Well it’s rude not to have a little lie in when you’re allowed to be where you are isn’t it? Plus there was literally no point in rushing this morning. We were about ten miles from the Helford Ferry which can’t run at low tide so there’d be no way across between 12pm and 2.30pm. We didn’t want to rush to get there before midday so we just took our sweet arse time getting our shit together. We just had to be there before it stopped running for the day at 5pm.
We caught the bus back into town, resupplied at Tesco and had a disappointing bacon butty at The Pier cafe. That poor pig shouldn’t have had to die just to be shoved between two slices of cheap bread without any brown sauce.
Falmouth has a bit of a Coast Tag to negotiate before you finally get to leave. We weren’t even halfway around that when the rain started. Hang on, we weren’t expecting this until later. What the actual fuck, weather gods?! We kitted up in full waterproofs straight away and covered our packs with our nice, new backpack covers, congratulating ourselves for having the foresight to make such a sensible purchase. Well done us.
It absolutely pissed it down. We traisped around the remainder of Falmouth, past the beaches which would have been lovely if the weather were good, albeit a little bit too sandy for my tastes. My butt crack chaffed a bit just thinking about it.
We tried to take advantage of a break in the weather to shove some more food into our chops but I hadn’t even opened my crisps when the rain started up again. What a depressing lunch. We could see Falmouth over yonder when we sat down but it was quickly swallowed by a large, angry cloud. Fuck it. We trudged on. Trudge is such a good word in this situation isn’t it? Trudge. It summed it right up.
At one point we rounded a corner whilst walking around a headland and the wind belted into us, hammering us with the biggest drops of rain it could find. What a bastard. It was hideous, and relentless, until suddenly it just stopped. The sun made a cameo appearance… should we trust it or was it all a ruse?
The Helford Ferry is just a small boat. A few guys were milling about on the beach doing boaty stuff to boats and it turned out these were the guys who would get us across the river which was a quick and painless affair. We checked the weather forecast. It wasn’t meant to rain anymore so we risked stripping off the waterproofs and I was soaked! I expected a bit of water ingress down the front, there’s a fuck off big hole in my jacket where my head goes and the wind was hurling the rain into my face. But my back was wet too, too wet to just be sweat. Disappointing.
Whatever. Can’t be helped now and I didn’t have time to sit around researching another jacket. Off we fucked around the coast some more. I checked my watch. How in fuck was it nearly 6pm already? The terrain itself wasn’t too awful to be fair. Enough lumps to keep it interesting but flat enough that we felt like we were making progress. I think what slowed us down was the sheer amount of thought that has to go into every footstep when the ground is made of soup and treachery.

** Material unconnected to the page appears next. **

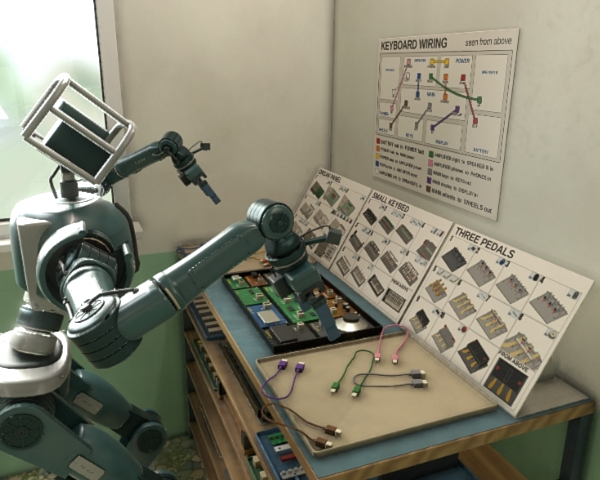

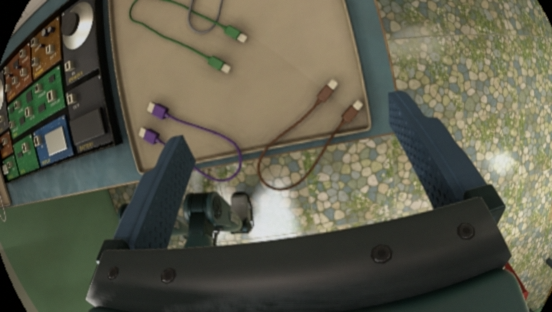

Some of the path was so overgrown we questioned whether we were on the right track. We were, not that there was much waymarking to confirm this. Picking your way through nettles and brambles takes some of the momentum out of your stride too as you try and make it through the gauntlet with your legs intact.
Gillan Creek is one of those low tide/high tide choose your own adventure sections. If the tide is low enough, stepping stones magically appear and you can hop across them to Flushing, shaving a mile and a half off your day. The tide was in when we rocked up but we knew it would be as we needed a higher tide to catch the ferry. We knew we’d be walking around.
We had planned to get a little bit further than we did today but you know when you idly start looking for a camp spot, not really expecting to find much? We nipped up a little hill along a public footpath off the trail, just to have a look. There was a mowed field at the top so we followed the hedge line up out of curiosity, and fucking hell, was that a flat spot tucked away in the corner? Well now, it’d be rude to refuse such a gift from the trail gods so we fucked off any notions of completing the walk around today and pitched up.
Fucking everything was wet. How?? We covered the damn bags, how is water still getting in? Tarrant’s dry bag housing her sleeping stuff, including her sleeping bag, failed too. Fuck it. As much as I hate plastic waste I hate everything being wet even more. Everything is going in plastic bags from now on. Next shop we stop at we’ll buy a tonne of bags off them and individually wrap everything we own. I really can’t think of another solution. Maybe I can make a jacket from Tesco bags? It’s called fashion, sweetie. Look it up.
Falmouth, Cornwall to Carne, Cornwall, England
Stayed at: Wild camp in the corner of a field
Useful shit to know…
- Toilets are at the pier in Falmouth, Gyllyngvase Beach, Swanpool Beach, Maenporth Beach, and at the back of the car park in Helford.
- If you want a water tap there’s one outside the loos at Gyllyngvase Beach. Otherwise you do cross some streams running into beaches.